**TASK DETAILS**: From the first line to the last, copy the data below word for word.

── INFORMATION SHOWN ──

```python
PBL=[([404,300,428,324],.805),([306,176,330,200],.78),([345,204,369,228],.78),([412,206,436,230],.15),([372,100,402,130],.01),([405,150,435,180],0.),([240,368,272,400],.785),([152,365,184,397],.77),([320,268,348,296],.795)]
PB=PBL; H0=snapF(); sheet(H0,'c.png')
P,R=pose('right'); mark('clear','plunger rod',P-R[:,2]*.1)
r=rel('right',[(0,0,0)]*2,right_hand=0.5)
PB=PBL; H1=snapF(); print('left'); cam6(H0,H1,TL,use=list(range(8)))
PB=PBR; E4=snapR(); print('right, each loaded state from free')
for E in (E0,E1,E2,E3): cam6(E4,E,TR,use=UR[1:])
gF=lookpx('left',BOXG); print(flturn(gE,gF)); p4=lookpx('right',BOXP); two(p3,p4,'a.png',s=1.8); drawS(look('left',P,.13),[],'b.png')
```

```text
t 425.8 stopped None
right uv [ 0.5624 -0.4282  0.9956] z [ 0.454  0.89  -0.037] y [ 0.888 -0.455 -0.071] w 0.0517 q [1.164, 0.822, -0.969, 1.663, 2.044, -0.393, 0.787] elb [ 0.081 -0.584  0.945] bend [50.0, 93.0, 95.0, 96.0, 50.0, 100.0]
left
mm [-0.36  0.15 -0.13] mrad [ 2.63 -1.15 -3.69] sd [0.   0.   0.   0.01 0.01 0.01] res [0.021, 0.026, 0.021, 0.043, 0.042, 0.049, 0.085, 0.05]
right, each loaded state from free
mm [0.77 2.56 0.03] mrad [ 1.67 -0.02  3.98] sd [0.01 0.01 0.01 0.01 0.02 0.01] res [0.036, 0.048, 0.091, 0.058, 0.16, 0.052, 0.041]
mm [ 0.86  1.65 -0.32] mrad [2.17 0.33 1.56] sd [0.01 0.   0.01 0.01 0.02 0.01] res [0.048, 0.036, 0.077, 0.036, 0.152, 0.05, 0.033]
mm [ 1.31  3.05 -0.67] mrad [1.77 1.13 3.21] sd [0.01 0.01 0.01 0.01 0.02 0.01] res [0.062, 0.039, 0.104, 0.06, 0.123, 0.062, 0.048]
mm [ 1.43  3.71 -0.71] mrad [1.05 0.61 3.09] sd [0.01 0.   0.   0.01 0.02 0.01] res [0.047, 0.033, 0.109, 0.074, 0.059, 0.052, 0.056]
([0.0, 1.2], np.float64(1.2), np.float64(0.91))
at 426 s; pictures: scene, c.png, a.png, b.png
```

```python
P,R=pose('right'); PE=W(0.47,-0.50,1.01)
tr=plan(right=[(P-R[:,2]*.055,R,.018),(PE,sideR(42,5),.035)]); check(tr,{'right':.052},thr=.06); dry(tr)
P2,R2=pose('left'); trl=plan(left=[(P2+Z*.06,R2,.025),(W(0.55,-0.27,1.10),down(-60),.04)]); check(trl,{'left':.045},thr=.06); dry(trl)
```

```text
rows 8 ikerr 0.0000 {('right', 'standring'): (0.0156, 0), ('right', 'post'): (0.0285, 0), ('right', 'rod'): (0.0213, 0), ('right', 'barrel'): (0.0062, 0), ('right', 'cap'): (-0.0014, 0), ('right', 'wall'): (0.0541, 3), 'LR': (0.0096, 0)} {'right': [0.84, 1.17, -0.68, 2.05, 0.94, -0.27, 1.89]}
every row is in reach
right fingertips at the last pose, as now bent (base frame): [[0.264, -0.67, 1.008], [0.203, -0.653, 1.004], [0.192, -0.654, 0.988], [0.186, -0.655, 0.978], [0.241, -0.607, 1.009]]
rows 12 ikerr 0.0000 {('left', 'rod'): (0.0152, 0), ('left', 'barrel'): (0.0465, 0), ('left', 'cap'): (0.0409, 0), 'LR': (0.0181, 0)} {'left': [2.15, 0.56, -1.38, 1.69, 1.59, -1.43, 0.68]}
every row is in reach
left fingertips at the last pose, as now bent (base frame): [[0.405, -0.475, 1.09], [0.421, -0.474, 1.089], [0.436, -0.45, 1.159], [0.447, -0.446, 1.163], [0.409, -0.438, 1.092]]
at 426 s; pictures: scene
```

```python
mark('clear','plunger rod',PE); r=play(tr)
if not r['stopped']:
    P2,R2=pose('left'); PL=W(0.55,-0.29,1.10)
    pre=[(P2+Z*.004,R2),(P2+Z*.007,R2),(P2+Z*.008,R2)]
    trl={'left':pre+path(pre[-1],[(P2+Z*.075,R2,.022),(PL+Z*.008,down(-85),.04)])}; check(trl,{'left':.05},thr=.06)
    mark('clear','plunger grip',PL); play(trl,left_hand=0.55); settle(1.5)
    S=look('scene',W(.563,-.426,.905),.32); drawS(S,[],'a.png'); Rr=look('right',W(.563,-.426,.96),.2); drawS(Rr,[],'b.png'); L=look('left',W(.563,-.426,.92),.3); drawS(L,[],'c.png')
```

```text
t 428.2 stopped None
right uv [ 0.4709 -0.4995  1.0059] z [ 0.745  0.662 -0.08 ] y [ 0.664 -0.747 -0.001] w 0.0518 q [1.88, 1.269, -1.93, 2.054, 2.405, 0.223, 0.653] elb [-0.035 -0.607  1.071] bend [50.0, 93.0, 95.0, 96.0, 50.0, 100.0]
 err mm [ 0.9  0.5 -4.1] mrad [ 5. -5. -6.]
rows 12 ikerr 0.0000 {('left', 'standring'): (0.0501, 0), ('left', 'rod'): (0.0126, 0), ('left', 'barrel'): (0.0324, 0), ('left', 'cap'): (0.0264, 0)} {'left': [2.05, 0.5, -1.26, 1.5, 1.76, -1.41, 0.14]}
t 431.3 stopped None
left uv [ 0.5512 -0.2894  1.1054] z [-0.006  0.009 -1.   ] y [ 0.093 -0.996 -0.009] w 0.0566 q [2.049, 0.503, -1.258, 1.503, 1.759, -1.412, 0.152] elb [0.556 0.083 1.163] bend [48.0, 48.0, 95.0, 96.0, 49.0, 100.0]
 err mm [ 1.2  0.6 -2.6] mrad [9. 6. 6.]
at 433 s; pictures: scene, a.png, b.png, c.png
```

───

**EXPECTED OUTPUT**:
```python
PBL=[([404,300,428,324],.805),([306,176,330,200],.78),([345,204,369,228],.78),([412,206,436,230],.15),([372,100,402,130],.01),([405,150,435,180],0.),([240,368,272,400],.785),([152,365,184,397],.77),([320,268,348,296],.795)]
PB=PBL; H0=snapF(); sheet(H0,'c.png')
P,R=pose('right'); mark('clear','plunger rod',P-R[:,2]*.1)
r=rel('right',[(0,0,0)]*2,right_hand=0.5)
PB=PBL; H1=snapF(); print('left'); cam6(H0,H1,TL,use=list(range(8)))
PB=PBR; E4=snapR(); print('right, each loaded state from free')
for E in (E0,E1,E2,E3): cam6(E4,E,TR,use=UR[1:])
gF=lookpx('left',BOXG); print(flturn(gE,gF)); p4=lookpx('right',BOXP); two(p3,p4,'a.png',s=1.8); drawS(look('left',P,.13),[],'b.png')
```

```text
t 425.8 stopped None
right uv [ 0.5624 -0.4282  0.9956] z [ 0.454  0.89  -0.037] y [ 0.888 -0.455 -0.071] w 0.0517 q [1.164, 0.822, -0.969, 1.663, 2.044, -0.393, 0.787] elb [ 0.081 -0.584  0.945] bend [50.0, 93.0, 95.0, 96.0, 50.0, 100.0]
left
mm [-0.36  0.15 -0.13] mrad [ 2.63 -1.15 -3.69] sd [0.   0.   0.   0.01 0.01 0.01] res [0.021, 0.026, 0.021, 0.043, 0.042, 0.049, 0.085, 0.05]
right, each loaded state from free
mm [0.77 2.56 0.03] mrad [ 1.67 -0.02  3.98] sd [0.01 0.01 0.01 0.01 0.02 0.01] res [0.036, 0.048, 0.091, 0.058, 0.16, 0.052, 0.041]
mm [ 0.86  1.65 -0.32] mrad [2.17 0.33 1.56] sd [0.01 0.   0.01 0.01 0.02 0.01] res [0.048, 0.036, 0.077, 0.036, 0.152, 0.05, 0.033]
mm [ 1.31  3.05 -0.67] mrad [1.77 1.13 3.21] sd [0.01 0.01 0.01 0.01 0.02 0.01] res [0.062, 0.039, 0.104, 0.06, 0.123, 0.062, 0.048]
mm [ 1.43  3.71 -0.71] mrad [1.05 0.61 3.09] sd [0.01 0.   0.   0.01 0.02 0.01] res [0.047, 0.033, 0.109, 0.074, 0.059, 0.052, 0.056]
([0.0, 1.2], np.float64(1.2), np.float64(0.91))
at 426 s; pictures: scene, c.png, a.png, b.png
```

```python
P,R=pose('right'); PE=W(0.47,-0.50,1.01)
tr=plan(right=[(P-R[:,2]*.055,R,.018),(PE,sideR(42,5),.035)]); check(tr,{'right':.052},thr=.06); dry(tr)
P2,R2=pose('left'); trl=plan(left=[(P2+Z*.06,R2,.025),(W(0.55,-0.27,1.10),down(-60),.04)]); check(trl,{'left':.045},thr=.06); dry(trl)
```

```text
rows 8 ikerr 0.0000 {('right', 'standring'): (0.0156, 0), ('right', 'post'): (0.0285, 0), ('right', 'rod'): (0.0213, 0), ('right', 'barrel'): (0.0062, 0), ('right', 'cap'): (-0.0014, 0), ('right', 'wall'): (0.0541, 3), 'LR': (0.0096, 0)} {'right': [0.84, 1.17, -0.68, 2.05, 0.94, -0.27, 1.89]}
every row is in reach
right fingertips at the last pose, as now bent (base frame): [[0.264, -0.67, 1.008], [0.203, -0.653, 1.004], [0.192, -0.654, 0.988], [0.186, -0.655, 0.978], [0.241, -0.607, 1.009]]
rows 12 ikerr 0.0000 {('left', 'rod'): (0.0152, 0), ('left', 'barrel'): (0.0465, 0), ('left', 'cap'): (0.0409, 0), 'LR': (0.0181, 0)} {'left': [2.15, 0.56, -1.38, 1.69, 1.59, -1.43, 0.68]}
every row is in reach
left fingertips at the last pose, as now bent (base frame): [[0.405, -0.475, 1.09], [0.421, -0.474, 1.089], [0.436, -0.45, 1.159], [0.447, -0.446, 1.163], [0.409, -0.438, 1.092]]
at 426 s; pictures: scene
```

```python
mark('clear','plunger rod',PE); r=play(tr)
if not r['stopped']:
    P2,R2=pose('left'); PL=W(0.55,-0.29,1.10)
    pre=[(P2+Z*.004,R2),(P2+Z*.007,R2),(P2+Z*.008,R2)]
    trl={'left':pre+path(pre[-1],[(P2+Z*.075,R2,.022),(PL+Z*.008,down(-85),.04)])}; check(trl,{'left':.05},thr=.06)
    mark('clear','plunger grip',PL); play(trl,left_hand=0.55); settle(1.5)
    S=look('scene',W(.563,-.426,.905),.32); drawS(S,[],'a.png'); Rr=look('right',W(.563,-.426,.96),.2); drawS(Rr,[],'b.png'); L=look('left',W(.563,-.426,.92),.3); drawS(L,[],'c.png')
```

```text
t 428.2 stopped None
right uv [ 0.4709 -0.4995  1.0059] z [ 0.745  0.662 -0.08 ] y [ 0.664 -0.747 -0.001] w 0.0518 q [1.88, 1.269, -1.93, 2.054, 2.405, 0.223, 0.653] elb [-0.035 -0.607  1.071] bend [50.0, 93.0, 95.0, 96.0, 50.0, 100.0]
 err mm [ 0.9  0.5 -4.1] mrad [ 5. -5. -6.]
rows 12 ikerr 0.0000 {('left', 'standring'): (0.0501, 0), ('left', 'rod'): (0.0126, 0), ('left', 'barrel'): (0.0324, 0), ('left', 'cap'): (0.0264, 0)} {'left': [2.05, 0.5, -1.26, 1.5, 1.76, -1.41, 0.14]}
t 431.3 stopped None
left uv [ 0.5512 -0.2894  1.1054] z [-0.006  0.009 -1.   ] y [ 0.093 -0.996 -0.009] w 0.0566 q [2.049, 0.503, -1.258, 1.503, 1.759, -1.412, 0.152] elb [0.556 0.083 1.163] bend [48.0, 48.0, 95.0, 96.0, 49.0, 100.0]
 err mm [ 1.2  0.6 -2.6] mrad [9. 6. 6.]
at 433 s; pictures: scene, a.png, b.png, c.png
```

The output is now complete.